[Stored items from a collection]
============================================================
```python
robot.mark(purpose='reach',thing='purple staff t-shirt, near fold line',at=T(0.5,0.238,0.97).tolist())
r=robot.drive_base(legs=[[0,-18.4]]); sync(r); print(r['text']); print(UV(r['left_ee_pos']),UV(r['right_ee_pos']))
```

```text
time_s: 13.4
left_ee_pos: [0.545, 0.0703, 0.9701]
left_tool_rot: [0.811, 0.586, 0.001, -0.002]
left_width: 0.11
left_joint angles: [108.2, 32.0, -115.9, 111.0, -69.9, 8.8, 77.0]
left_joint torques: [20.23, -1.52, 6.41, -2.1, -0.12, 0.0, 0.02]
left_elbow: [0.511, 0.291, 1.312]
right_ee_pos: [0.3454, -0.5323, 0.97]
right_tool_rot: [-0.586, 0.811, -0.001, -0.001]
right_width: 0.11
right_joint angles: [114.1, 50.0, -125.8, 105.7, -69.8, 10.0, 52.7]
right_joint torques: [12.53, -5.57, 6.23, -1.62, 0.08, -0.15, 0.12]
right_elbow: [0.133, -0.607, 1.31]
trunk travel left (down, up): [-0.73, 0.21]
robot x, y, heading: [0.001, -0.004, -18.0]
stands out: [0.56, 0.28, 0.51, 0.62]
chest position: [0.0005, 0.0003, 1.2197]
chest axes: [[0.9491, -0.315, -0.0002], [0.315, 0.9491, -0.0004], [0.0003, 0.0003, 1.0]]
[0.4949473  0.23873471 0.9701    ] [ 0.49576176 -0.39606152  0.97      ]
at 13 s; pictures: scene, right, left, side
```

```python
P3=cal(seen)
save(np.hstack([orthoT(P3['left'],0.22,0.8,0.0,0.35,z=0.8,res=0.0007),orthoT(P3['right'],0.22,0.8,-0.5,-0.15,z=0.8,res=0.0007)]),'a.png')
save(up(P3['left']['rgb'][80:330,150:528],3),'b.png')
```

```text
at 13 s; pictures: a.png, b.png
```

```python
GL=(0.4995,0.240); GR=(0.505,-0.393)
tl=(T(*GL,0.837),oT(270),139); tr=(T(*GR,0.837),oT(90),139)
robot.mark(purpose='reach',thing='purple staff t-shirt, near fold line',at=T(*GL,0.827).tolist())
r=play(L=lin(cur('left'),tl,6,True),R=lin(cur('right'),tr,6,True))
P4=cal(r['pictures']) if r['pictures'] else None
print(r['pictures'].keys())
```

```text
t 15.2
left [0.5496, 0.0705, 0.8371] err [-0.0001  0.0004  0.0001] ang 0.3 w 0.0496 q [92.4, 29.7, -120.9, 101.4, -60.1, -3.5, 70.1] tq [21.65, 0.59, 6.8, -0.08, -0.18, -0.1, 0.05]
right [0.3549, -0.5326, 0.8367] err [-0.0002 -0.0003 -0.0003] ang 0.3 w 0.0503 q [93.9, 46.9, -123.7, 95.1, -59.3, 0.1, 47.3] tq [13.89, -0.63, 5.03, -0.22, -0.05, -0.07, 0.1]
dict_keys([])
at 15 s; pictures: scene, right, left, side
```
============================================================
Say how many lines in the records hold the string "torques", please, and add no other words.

2